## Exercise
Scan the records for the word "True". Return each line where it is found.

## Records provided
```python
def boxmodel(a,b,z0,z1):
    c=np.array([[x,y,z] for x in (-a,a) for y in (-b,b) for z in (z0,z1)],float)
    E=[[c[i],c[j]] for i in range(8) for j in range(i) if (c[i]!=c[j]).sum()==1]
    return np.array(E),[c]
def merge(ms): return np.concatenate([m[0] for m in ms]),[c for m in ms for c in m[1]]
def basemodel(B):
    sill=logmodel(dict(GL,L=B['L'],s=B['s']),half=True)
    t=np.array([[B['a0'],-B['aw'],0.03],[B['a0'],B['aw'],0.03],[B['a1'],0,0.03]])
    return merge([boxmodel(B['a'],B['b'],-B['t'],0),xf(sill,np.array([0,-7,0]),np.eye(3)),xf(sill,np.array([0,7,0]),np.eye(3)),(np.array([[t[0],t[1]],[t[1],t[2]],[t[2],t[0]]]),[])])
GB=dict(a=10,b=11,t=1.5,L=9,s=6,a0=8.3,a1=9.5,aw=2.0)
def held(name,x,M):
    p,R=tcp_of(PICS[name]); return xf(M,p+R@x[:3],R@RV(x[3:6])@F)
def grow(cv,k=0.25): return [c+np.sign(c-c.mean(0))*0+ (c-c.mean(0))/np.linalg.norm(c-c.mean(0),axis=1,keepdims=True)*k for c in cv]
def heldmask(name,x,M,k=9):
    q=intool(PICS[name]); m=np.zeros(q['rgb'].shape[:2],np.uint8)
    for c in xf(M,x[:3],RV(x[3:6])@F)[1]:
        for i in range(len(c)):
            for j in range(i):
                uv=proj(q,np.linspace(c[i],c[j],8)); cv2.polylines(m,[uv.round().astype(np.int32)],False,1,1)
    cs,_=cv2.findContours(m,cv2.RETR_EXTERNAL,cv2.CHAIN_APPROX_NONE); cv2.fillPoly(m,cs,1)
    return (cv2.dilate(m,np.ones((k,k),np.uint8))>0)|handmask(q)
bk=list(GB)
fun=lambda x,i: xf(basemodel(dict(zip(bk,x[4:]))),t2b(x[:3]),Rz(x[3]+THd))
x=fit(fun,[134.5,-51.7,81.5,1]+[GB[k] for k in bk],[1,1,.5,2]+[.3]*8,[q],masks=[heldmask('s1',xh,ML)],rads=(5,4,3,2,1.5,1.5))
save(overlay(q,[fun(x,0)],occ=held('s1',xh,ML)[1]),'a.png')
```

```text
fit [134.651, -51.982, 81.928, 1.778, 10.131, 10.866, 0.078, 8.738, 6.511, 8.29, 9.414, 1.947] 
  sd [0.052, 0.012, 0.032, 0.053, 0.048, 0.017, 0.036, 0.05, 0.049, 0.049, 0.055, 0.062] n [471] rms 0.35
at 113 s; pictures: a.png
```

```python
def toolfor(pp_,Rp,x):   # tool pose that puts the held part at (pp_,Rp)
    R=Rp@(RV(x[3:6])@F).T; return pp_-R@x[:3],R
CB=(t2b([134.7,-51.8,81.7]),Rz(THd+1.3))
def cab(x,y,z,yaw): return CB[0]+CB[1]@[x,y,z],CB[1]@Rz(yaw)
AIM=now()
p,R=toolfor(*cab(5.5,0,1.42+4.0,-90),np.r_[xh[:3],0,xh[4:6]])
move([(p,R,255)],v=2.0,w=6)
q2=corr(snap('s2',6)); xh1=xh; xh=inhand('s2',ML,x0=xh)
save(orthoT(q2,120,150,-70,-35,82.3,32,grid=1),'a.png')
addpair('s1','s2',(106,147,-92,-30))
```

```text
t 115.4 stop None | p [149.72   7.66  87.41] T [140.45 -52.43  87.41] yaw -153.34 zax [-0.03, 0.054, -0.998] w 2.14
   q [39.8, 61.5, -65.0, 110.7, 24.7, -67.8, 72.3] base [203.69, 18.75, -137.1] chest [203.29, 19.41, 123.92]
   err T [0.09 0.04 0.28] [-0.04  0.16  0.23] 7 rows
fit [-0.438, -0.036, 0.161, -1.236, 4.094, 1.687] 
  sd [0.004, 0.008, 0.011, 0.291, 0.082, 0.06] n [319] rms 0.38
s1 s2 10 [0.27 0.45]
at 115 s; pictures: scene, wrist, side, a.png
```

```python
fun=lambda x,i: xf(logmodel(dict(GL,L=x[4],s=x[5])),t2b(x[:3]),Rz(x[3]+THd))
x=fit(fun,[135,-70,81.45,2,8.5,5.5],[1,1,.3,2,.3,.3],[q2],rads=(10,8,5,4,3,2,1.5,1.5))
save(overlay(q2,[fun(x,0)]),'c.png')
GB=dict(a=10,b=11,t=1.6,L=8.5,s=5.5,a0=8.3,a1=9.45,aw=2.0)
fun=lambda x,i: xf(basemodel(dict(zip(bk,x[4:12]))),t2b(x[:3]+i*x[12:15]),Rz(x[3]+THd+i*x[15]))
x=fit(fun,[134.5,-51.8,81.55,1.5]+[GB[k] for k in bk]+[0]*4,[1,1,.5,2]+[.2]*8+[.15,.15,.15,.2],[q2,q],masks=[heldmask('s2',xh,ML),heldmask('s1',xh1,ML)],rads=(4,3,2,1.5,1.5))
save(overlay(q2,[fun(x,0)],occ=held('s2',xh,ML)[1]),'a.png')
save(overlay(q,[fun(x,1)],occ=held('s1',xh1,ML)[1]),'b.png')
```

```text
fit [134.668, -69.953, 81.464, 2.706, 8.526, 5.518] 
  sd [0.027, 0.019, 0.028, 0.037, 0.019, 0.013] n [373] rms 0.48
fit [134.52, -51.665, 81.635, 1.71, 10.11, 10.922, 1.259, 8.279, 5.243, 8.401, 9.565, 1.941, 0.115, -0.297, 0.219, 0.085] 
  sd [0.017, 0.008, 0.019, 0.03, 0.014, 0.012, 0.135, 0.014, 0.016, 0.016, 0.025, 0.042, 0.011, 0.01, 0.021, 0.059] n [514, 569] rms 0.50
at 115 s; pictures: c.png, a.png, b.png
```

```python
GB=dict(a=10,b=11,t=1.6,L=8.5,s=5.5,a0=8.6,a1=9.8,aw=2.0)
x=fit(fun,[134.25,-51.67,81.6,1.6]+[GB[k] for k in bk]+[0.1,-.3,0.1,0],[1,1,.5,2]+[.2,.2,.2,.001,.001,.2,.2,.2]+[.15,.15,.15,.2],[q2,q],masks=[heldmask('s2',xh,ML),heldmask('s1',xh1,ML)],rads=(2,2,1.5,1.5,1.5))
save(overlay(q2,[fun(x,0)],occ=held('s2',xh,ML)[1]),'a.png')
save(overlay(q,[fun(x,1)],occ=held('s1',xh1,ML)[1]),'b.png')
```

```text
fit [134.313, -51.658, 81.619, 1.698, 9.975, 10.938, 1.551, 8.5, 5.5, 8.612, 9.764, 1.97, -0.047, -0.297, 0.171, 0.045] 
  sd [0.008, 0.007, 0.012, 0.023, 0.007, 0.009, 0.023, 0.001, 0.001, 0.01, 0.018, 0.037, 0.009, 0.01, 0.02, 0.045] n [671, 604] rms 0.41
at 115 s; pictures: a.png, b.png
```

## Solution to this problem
    sill=logmodel(dict(GL,L=B['L'],s=B['s']),half=True)
def grow(cv,k=0.25): return [c+np.sign(c-c.mean(0))*0+ (c-c.mean(0))/np.linalg.norm(c-c.mean(0),axis=1,keepdims=True)*k for c in cv]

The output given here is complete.